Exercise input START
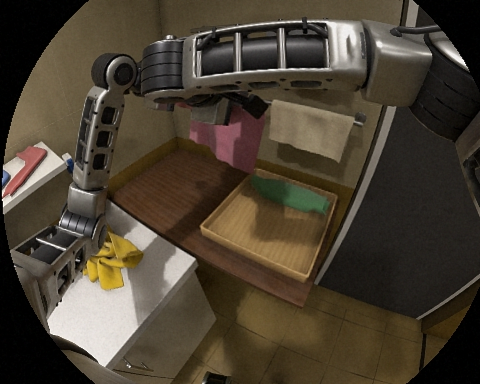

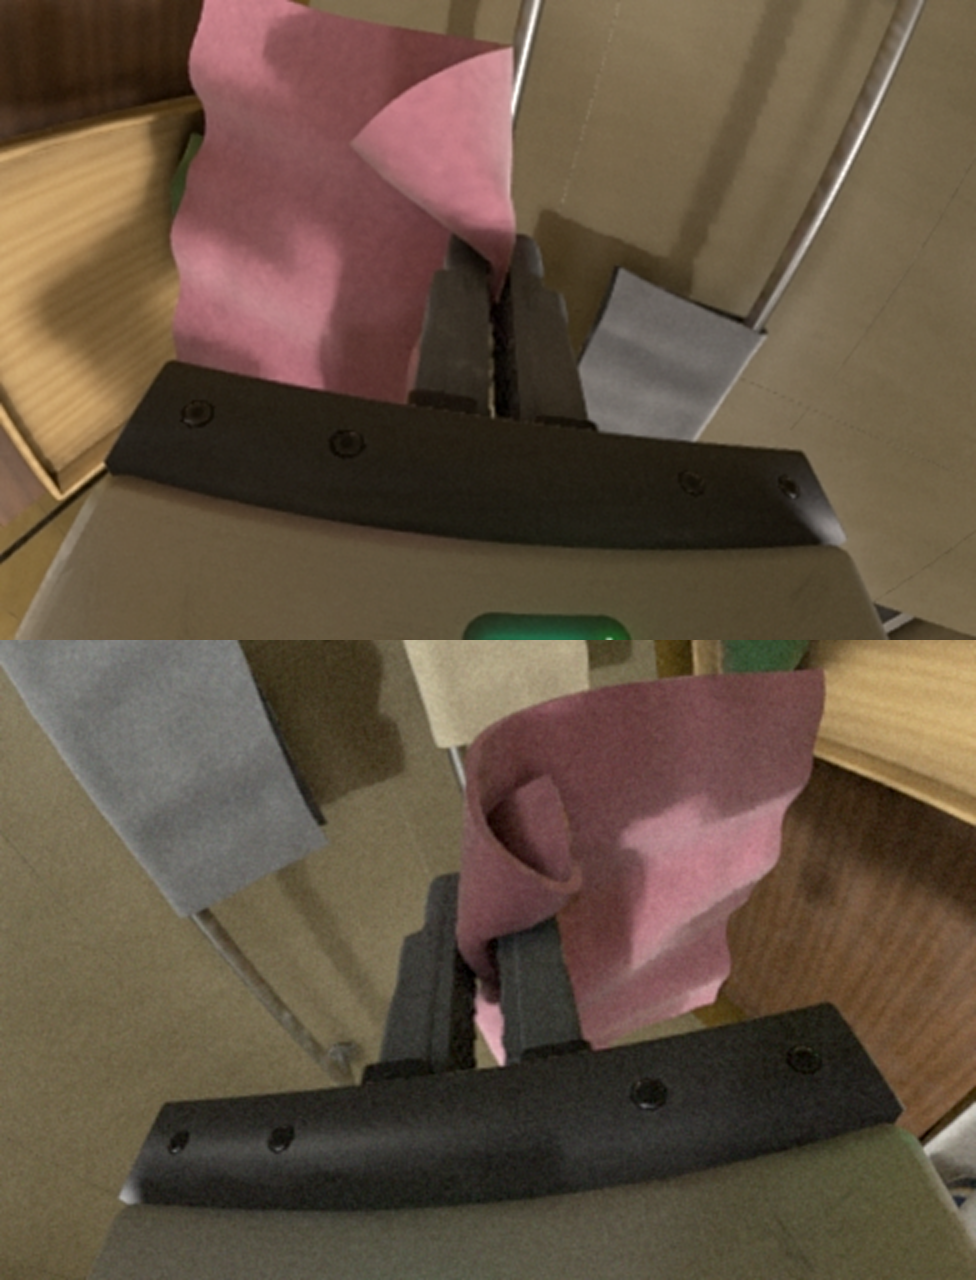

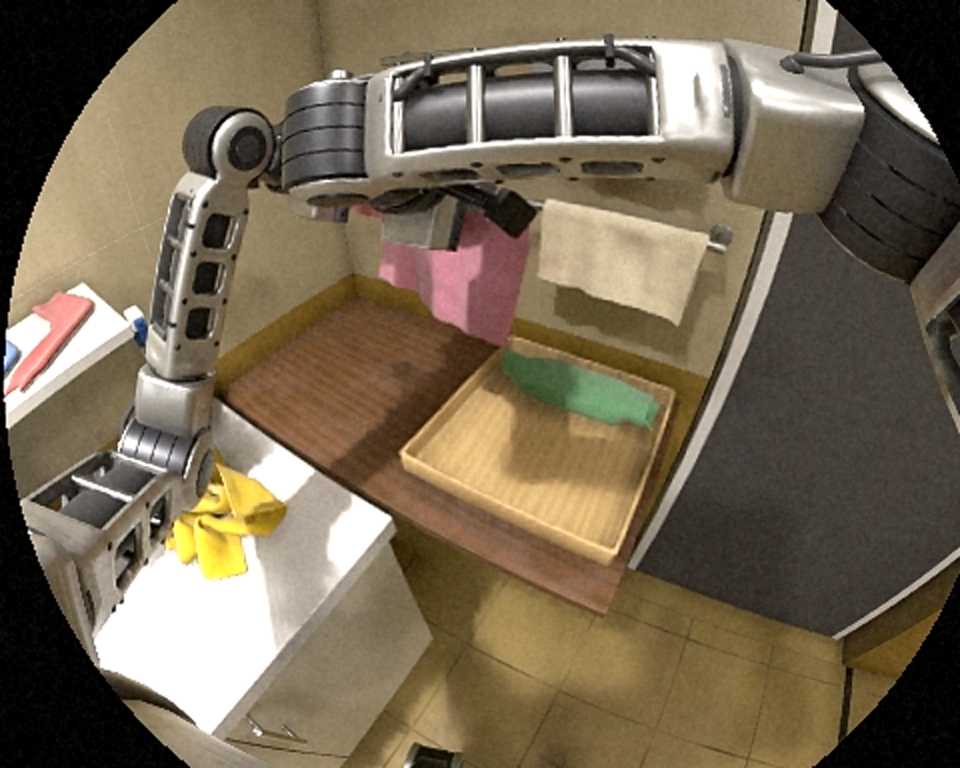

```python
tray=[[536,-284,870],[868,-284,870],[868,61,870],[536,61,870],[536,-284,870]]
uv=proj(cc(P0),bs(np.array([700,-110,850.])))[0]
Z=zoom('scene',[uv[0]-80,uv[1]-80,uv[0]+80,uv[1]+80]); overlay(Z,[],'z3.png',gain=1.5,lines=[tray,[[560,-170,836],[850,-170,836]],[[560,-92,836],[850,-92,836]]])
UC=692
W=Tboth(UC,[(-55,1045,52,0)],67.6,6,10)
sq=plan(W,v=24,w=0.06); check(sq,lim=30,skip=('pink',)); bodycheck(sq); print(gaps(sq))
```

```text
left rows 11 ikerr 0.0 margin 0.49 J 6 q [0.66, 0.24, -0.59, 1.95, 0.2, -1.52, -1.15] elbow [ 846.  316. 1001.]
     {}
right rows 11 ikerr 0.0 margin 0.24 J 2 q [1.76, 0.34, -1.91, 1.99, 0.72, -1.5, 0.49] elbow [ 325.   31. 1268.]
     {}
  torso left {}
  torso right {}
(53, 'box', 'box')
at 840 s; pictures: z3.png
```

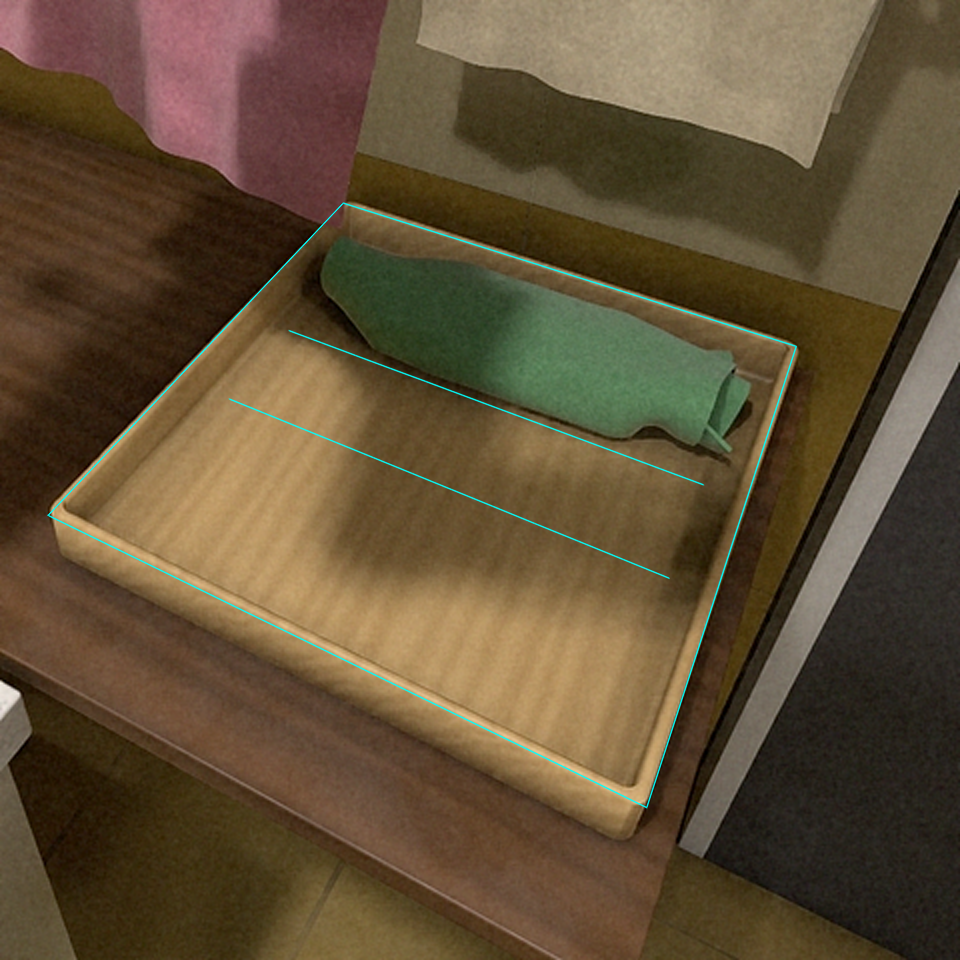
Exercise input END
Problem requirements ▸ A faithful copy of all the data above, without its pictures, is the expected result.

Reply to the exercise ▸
```python
tray=[[536,-284,870],[868,-284,870],[868,61,870],[536,61,870],[536,-284,870]]
uv=proj(cc(P0),bs(np.array([700,-110,850.])))[0]
Z=zoom('scene',[uv[0]-80,uv[1]-80,uv[0]+80,uv[1]+80]); overlay(Z,[],'z3.png',gain=1.5,lines=[tray,[[560,-170,836],[850,-170,836]],[[560,-92,836],[850,-92,836]]])
UC=692
W=Tboth(UC,[(-55,1045,52,0)],67.6,6,10)
sq=plan(W,v=24,w=0.06); check(sq,lim=30,skip=('pink',)); bodycheck(sq); print(gaps(sq))
```

```text
left rows 11 ikerr 0.0 margin 0.49 J 6 q [0.66, 0.24, -0.59, 1.95, 0.2, -1.52, -1.15] elbow [ 846.  316. 1001.]
     {}
right rows 11 ikerr 0.0 margin 0.24 J 2 q [1.76, 0.34, -1.91, 1.99, 0.72, -1.5, 0.49] elbow [ 325.   31. 1268.]
     {}
  torso left {}
  torso right {}
(53, 'box', 'box')
at 840 s; pictures: z3.png
```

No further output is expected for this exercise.